— Но разве ты сам не знаешь, что мне нужно? Тебе как никому другому ведомо, что мы, люди, хотим.
Он улыбнулся.
— Так дай мне то, что я хочу, что я желаю, если это возможно, если я это заслужил. Ведь ты пришел ко мне. Ты приходишь к сильным, к мудрым, о ком будут говорить спустя много лет. Но разве я такой, разве я заслужил это? Разве я достоин того, чтобы ты пришел ко мне?

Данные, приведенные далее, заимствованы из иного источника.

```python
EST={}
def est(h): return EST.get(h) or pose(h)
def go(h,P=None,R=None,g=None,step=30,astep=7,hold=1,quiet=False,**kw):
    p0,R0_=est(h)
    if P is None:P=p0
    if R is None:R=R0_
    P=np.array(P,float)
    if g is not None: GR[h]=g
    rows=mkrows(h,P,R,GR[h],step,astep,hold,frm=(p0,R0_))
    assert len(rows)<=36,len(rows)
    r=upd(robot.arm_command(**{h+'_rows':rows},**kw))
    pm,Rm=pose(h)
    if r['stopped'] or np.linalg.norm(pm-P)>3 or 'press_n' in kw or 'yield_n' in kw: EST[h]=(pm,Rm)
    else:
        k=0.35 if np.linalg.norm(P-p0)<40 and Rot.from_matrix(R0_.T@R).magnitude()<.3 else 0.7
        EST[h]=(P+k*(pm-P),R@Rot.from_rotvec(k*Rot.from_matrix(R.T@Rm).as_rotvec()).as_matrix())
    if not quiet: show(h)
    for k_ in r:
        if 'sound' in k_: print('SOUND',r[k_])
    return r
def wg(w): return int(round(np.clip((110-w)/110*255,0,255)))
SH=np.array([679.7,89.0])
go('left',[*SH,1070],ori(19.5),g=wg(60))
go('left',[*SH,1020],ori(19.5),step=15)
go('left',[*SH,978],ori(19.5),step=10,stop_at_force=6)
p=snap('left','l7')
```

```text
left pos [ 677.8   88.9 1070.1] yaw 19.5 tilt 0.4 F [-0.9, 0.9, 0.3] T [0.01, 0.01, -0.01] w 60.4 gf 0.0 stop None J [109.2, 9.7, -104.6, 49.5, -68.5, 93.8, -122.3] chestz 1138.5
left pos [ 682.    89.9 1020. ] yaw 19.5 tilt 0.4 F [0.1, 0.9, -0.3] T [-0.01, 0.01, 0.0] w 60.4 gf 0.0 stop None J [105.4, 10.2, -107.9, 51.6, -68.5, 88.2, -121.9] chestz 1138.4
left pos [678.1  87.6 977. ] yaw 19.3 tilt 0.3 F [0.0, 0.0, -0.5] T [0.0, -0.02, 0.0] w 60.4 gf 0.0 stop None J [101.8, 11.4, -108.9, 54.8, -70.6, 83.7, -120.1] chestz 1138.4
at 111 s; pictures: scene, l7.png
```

— Все вы достойны, абсолютно все, — ответил он. — И сильные и слабые, и кроткие и дерзкие, и любящие и проклинающие. Разве те, кому я протягиваю руку, и кто отвергает ее — недостойны? Но я и их прощу. Я прощу всех. На то мое право. Я всегда здесь, я всегда рядом, со многими, почти со всеми, когда они любят и умирают за свою любовь, когда их предают и предают они сами, когда они совершают безумства и кричат, и зовут меня. И я рядом, но они не видят меня, даже когда я стою совсем рядом. Я всегда рядом, просто ты захотел меня увидеть. Вот и все.
— И чего я все-таки хочу? Скажи мне, я сам не знаю.
— Ты знаешь, просто ты боишься сам себе в этом признаться. Не бойся, просто скажи это вслух.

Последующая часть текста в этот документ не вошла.